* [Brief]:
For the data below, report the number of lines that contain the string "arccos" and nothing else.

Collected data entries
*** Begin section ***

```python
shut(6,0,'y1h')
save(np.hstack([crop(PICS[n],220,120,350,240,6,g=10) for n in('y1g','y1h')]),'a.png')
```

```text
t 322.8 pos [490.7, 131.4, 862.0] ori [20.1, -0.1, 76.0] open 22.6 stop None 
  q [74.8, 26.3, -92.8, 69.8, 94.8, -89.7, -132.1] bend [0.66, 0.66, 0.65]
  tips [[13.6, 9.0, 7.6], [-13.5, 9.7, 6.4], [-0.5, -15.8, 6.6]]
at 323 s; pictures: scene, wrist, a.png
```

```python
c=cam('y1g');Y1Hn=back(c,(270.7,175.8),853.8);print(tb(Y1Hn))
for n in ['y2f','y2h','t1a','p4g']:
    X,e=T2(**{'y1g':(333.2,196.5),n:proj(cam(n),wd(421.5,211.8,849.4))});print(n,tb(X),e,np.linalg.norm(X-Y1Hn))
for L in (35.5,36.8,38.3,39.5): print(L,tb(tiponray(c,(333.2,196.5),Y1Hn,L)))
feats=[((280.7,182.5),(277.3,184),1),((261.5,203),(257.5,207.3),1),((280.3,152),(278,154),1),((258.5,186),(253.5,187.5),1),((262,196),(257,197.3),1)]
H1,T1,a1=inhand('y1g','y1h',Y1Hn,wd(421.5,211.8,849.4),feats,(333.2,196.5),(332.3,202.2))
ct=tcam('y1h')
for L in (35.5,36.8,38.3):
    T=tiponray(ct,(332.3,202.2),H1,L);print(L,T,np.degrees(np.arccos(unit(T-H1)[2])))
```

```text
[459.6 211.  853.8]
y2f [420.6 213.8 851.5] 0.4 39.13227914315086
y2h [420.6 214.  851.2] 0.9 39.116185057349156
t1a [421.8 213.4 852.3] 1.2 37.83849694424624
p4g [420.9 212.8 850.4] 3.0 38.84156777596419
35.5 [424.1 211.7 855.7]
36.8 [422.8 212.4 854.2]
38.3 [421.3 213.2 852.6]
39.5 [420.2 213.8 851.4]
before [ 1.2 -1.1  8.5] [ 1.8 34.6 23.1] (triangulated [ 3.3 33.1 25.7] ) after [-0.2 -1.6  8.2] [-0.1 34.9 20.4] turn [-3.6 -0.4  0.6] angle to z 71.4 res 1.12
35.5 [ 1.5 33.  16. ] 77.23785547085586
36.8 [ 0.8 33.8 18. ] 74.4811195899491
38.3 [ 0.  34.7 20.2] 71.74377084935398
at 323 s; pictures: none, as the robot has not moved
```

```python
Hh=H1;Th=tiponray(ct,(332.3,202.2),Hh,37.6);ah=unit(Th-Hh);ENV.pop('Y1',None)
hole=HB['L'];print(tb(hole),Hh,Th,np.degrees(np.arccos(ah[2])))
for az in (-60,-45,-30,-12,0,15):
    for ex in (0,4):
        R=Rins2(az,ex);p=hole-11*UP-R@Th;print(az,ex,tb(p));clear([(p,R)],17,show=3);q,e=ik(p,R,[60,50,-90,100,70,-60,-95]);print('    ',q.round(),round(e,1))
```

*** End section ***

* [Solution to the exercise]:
2